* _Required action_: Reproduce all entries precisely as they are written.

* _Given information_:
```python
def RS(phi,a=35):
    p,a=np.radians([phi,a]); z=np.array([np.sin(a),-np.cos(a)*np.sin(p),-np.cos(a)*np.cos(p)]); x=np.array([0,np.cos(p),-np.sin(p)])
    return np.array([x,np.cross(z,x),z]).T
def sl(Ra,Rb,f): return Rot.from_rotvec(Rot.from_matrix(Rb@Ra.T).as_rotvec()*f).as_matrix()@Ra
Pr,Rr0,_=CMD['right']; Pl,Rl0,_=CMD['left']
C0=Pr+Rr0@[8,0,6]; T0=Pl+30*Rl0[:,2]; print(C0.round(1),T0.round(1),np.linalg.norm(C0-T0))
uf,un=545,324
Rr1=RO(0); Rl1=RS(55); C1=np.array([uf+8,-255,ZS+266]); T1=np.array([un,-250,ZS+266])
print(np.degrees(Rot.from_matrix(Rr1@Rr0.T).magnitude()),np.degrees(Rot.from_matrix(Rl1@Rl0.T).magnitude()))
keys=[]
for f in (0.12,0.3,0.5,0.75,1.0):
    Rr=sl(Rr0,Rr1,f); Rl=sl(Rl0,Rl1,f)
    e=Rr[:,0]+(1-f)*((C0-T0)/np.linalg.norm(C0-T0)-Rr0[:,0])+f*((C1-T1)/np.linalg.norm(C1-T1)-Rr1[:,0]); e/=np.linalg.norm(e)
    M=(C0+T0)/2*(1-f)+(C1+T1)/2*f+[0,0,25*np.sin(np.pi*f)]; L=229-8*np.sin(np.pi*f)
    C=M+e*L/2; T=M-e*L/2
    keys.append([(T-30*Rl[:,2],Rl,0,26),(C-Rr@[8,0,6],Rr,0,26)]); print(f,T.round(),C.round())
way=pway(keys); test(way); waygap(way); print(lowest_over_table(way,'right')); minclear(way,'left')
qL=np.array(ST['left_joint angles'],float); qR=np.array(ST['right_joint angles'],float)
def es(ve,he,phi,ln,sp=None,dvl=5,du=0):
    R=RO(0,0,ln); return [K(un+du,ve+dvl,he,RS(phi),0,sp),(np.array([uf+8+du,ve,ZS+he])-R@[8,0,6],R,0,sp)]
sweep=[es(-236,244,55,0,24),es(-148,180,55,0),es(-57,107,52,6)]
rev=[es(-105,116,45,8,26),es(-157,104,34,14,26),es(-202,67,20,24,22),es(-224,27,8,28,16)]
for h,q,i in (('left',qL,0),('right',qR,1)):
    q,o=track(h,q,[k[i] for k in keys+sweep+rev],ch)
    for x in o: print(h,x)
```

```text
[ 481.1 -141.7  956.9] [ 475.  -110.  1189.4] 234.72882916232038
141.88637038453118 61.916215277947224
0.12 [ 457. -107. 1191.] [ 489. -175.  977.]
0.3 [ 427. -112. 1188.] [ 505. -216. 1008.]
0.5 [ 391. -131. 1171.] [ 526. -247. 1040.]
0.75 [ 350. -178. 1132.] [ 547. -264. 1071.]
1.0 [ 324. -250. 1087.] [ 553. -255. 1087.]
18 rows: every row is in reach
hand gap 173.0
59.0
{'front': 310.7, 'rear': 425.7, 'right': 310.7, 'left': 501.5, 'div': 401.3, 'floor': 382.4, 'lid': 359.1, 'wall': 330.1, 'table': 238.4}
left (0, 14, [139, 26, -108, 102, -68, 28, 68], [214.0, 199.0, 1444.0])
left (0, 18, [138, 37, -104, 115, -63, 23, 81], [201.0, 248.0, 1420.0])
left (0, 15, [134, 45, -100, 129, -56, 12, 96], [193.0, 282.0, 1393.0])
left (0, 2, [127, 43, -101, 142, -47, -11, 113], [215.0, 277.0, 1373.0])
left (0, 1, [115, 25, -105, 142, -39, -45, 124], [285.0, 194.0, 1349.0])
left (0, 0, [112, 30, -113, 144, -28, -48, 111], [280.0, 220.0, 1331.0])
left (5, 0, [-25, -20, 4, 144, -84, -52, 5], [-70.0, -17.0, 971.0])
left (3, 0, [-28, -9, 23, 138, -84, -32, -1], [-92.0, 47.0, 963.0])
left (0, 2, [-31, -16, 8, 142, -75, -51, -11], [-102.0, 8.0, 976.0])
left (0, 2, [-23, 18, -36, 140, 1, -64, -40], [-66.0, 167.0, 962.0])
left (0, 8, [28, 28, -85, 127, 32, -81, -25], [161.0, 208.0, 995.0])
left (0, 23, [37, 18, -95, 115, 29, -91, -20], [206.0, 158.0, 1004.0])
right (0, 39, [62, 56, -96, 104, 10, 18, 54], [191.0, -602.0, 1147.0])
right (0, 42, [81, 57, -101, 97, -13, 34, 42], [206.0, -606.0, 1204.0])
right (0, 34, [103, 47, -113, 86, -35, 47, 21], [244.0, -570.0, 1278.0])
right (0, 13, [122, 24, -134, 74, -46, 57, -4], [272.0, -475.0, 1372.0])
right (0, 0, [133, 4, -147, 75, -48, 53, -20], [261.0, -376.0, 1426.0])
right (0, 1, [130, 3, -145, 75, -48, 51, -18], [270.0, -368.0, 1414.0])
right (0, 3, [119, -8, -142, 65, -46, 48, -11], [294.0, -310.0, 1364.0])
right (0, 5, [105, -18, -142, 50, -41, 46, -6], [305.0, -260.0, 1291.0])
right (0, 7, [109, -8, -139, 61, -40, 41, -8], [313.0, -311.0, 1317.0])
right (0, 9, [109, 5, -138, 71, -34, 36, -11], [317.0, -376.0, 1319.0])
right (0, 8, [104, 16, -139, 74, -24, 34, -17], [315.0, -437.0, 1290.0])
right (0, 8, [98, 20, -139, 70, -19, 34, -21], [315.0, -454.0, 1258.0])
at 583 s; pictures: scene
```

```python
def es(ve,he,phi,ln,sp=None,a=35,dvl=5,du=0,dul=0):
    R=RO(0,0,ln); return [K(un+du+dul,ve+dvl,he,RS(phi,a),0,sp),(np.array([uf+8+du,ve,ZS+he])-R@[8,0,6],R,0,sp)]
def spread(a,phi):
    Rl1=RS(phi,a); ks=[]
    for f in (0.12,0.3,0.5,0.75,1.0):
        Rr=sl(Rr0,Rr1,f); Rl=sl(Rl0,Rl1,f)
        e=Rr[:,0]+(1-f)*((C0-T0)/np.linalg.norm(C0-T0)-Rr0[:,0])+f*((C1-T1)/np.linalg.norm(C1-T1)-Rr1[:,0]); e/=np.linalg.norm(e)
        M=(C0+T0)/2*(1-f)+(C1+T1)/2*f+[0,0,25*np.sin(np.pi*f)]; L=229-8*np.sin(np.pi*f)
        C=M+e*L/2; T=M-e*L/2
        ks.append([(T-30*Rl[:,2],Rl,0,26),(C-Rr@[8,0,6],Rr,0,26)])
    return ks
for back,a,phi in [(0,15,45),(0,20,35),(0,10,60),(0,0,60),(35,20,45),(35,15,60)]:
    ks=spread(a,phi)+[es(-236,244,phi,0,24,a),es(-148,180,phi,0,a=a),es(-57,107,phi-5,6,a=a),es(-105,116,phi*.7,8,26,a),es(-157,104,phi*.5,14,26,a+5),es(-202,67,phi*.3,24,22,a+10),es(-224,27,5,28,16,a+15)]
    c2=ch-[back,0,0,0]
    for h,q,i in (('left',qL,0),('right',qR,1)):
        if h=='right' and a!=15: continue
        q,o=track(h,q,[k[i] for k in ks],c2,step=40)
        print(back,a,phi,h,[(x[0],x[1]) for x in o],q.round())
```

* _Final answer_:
```python
def RS(phi,a=35):
    p,a=np.radians([phi,a]); z=np.array([np.sin(a),-np.cos(a)*np.sin(p),-np.cos(a)*np.cos(p)]); x=np.array([0,np.cos(p),-np.sin(p)])
    return np.array([x,np.cross(z,x),z]).T
def sl(Ra,Rb,f): return Rot.from_rotvec(Rot.from_matrix(Rb@Ra.T).as_rotvec()*f).as_matrix()@Ra
Pr,Rr0,_=CMD['right']; Pl,Rl0,_=CMD['left']
C0=Pr+Rr0@[8,0,6]; T0=Pl+30*Rl0[:,2]; print(C0.round(1),T0.round(1),np.linalg.norm(C0-T0))
uf,un=545,324
Rr1=RO(0); Rl1=RS(55); C1=np.array([uf+8,-255,ZS+266]); T1=np.array([un,-250,ZS+266])
print(np.degrees(Rot.from_matrix(Rr1@Rr0.T).magnitude()),np.degrees(Rot.from_matrix(Rl1@Rl0.T).magnitude()))
keys=[]
for f in (0.12,0.3,0.5,0.75,1.0):
    Rr=sl(Rr0,Rr1,f); Rl=sl(Rl0,Rl1,f)
    e=Rr[:,0]+(1-f)*((C0-T0)/np.linalg.norm(C0-T0)-Rr0[:,0])+f*((C1-T1)/np.linalg.norm(C1-T1)-Rr1[:,0]); e/=np.linalg.norm(e)
    M=(C0+T0)/2*(1-f)+(C1+T1)/2*f+[0,0,25*np.sin(np.pi*f)]; L=229-8*np.sin(np.pi*f)
    C=M+e*L/2; T=M-e*L/2
    keys.append([(T-30*Rl[:,2],Rl,0,26),(C-Rr@[8,0,6],Rr,0,26)]); print(f,T.round(),C.round())
way=pway(keys); test(way); waygap(way); print(lowest_over_table(way,'right')); minclear(way,'left')
qL=np.array(ST['left_joint angles'],float); qR=np.array(ST['right_joint angles'],float)
def es(ve,he,phi,ln,sp=None,dvl=5,du=0):
    R=RO(0,0,ln); return [K(un+du,ve+dvl,he,RS(phi),0,sp),(np.array([uf+8+du,ve,ZS+he])-R@[8,0,6],R,0,sp)]
sweep=[es(-236,244,55,0,24),es(-148,180,55,0),es(-57,107,52,6)]
rev=[es(-105,116,45,8,26),es(-157,104,34,14,26),es(-202,67,20,24,22),es(-224,27,8,28,16)]
for h,q,i in (('left',qL,0),('right',qR,1)):
    q,o=track(h,q,[k[i] for k in keys+sweep+rev],ch)
    for x in o: print(h,x)
```

```text
[ 481.1 -141.7  956.9] [ 475.  -110.  1189.4] 234.72882916232038
141.88637038453118 61.916215277947224
0.12 [ 457. -107. 1191.] [ 489. -175.  977.]
0.3 [ 427. -112. 1188.] [ 505. -216. 1008.]
0.5 [ 391. -131. 1171.] [ 526. -247. 1040.]
0.75 [ 350. -178. 1132.] [ 547. -264. 1071.]
1.0 [ 324. -250. 1087.] [ 553. -255. 1087.]
18 rows: every row is in reach
hand gap 173.0
59.0
{'front': 310.7, 'rear': 425.7, 'right': 310.7, 'left': 501.5, 'div': 401.3, 'floor': 382.4, 'lid': 359.1, 'wall': 330.1, 'table': 238.4}
left (0, 14, [139, 26, -108, 102, -68, 28, 68], [214.0, 199.0, 1444.0])
left (0, 18, [138, 37, -104, 115, -63, 23, 81], [201.0, 248.0, 1420.0])
left (0, 15, [134, 45, -100, 129, -56, 12, 96], [193.0, 282.0, 1393.0])
left (0, 2, [127, 43, -101, 142, -47, -11, 113], [215.0, 277.0, 1373.0])
left (0, 1, [115, 25, -105, 142, -39, -45, 124], [285.0, 194.0, 1349.0])
left (0, 0, [112, 30, -113, 144, -28, -48, 111], [280.0, 220.0, 1331.0])
left (5, 0, [-25, -20, 4, 144, -84, -52, 5], [-70.0, -17.0, 971.0])
left (3, 0, [-28, -9, 23, 138, -84, -32, -1], [-92.0, 47.0, 963.0])
left (0, 2, [-31, -16, 8, 142, -75, -51, -11], [-102.0, 8.0, 976.0])
left (0, 2, [-23, 18, -36, 140, 1, -64, -40], [-66.0, 167.0, 962.0])
left (0, 8, [28, 28, -85, 127, 32, -81, -25], [161.0, 208.0, 995.0])
left (0, 23, [37, 18, -95, 115, 29, -91, -20], [206.0, 158.0, 1004.0])
right (0, 39, [62, 56, -96, 104, 10, 18, 54], [191.0, -602.0, 1147.0])
right (0, 42, [81, 57, -101, 97, -13, 34, 42], [206.0, -606.0, 1204.0])
right (0, 34, [103, 47, -113, 86, -35, 47, 21], [244.0, -570.0, 1278.0])
right (0, 13, [122, 24, -134, 74, -46, 57, -4], [272.0, -475.0, 1372.0])
right (0, 0, [133, 4, -147, 75, -48, 53, -20], [261.0, -376.0, 1426.0])
right (0, 1, [130, 3, -145, 75, -48, 51, -18], [270.0, -368.0, 1414.0])
right (0, 3, [119, -8, -142, 65, -46, 48, -11], [294.0, -310.0, 1364.0])
right (0, 5, [105, -18, -142, 50, -41, 46, -6], [305.0, -260.0, 1291.0])
right (0, 7, [109, -8, -139, 61, -40, 41, -8], [313.0, -311.0, 1317.0])
right (0, 9, [109, 5, -138, 71, -34, 36, -11], [317.0, -376.0, 1319.0])
right (0, 8, [104, 16, -139, 74, -24, 34, -17], [315.0, -437.0, 1290.0])
right (0, 8, [98, 20, -139, 70, -19, 34, -21], [315.0, -454.0, 1258.0])
at 583 s; pictures: scene
```

```python
def es(ve,he,phi,ln,sp=None,a=35,dvl=5,du=0,dul=0):
    R=RO(0,0,ln); return [K(un+du+dul,ve+dvl,he,RS(phi,a),0,sp),(np.array([uf+8+du,ve,ZS+he])-R@[8,0,6],R,0,sp)]
def spread(a,phi):
    Rl1=RS(phi,a); ks=[]
    for f in (0.12,0.3,0.5,0.75,1.0):
        Rr=sl(Rr0,Rr1,f); Rl=sl(Rl0,Rl1,f)
        e=Rr[:,0]+(1-f)*((C0-T0)/np.linalg.norm(C0-T0)-Rr0[:,0])+f*((C1-T1)/np.linalg.norm(C1-T1)-Rr1[:,0]); e/=np.linalg.norm(e)
        M=(C0+T0)/2*(1-f)+(C1+T1)/2*f+[0,0,25*np.sin(np.pi*f)]; L=229-8*np.sin(np.pi*f)
        C=M+e*L/2; T=M-e*L/2
        ks.append([(T-30*Rl[:,2],Rl,0,26),(C-Rr@[8,0,6],Rr,0,26)])
    return ks
for back,a,phi in [(0,15,45),(0,20,35),(0,10,60),(0,0,60),(35,20,45),(35,15,60)]:
    ks=spread(a,phi)+[es(-236,244,phi,0,24,a),es(-148,180,phi,0,a=a),es(-57,107,phi-5,6,a=a),es(-105,116,phi*.7,8,26,a),es(-157,104,phi*.5,14,26,a+5),es(-202,67,phi*.3,24,22,a+10),es(-224,27,5,28,16,a+15)]
    c2=ch-[back,0,0,0]
    for h,q,i in (('left',qL,0),('right',qR,1)):
        if h=='right' and a!=15: continue
        q,o=track(h,q,[k[i] for k in ks],c2,step=40)
        print(back,a,phi,h,[(x[0],x[1]) for x in o],q.round())
```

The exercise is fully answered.